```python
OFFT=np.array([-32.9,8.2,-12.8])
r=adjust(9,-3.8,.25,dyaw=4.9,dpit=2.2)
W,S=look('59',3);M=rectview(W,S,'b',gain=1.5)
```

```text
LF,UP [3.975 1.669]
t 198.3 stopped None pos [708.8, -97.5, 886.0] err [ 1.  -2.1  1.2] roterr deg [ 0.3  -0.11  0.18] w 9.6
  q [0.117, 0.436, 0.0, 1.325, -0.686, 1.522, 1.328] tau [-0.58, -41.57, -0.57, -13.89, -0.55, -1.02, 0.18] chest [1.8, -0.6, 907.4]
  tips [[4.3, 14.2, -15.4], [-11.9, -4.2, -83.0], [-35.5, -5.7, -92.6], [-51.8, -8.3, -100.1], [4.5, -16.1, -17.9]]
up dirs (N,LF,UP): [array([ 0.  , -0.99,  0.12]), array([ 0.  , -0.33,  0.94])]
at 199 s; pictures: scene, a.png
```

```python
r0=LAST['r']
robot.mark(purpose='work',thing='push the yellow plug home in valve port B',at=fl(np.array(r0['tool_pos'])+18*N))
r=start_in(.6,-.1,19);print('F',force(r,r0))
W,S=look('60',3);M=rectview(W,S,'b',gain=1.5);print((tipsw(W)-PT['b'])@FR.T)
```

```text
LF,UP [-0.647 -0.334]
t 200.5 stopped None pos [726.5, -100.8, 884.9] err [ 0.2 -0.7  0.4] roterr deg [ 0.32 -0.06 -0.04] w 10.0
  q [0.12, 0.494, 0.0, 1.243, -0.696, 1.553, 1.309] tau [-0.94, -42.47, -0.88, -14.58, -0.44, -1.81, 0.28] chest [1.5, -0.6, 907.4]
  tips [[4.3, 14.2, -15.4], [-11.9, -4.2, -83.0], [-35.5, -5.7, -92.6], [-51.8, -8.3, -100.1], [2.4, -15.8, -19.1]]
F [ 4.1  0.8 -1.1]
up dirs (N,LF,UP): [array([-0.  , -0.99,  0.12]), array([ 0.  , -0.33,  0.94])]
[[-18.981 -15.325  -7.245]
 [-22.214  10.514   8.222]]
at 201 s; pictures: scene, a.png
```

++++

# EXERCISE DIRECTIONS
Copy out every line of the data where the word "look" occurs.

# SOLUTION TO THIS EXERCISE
W,S=look('59',3);M=rectview(W,S,'b',gain=1.5)
W,S=look('60',3);M=rectview(W,S,'b',gain=1.5);print((tipsw(W)-PT['b'])@FR.T)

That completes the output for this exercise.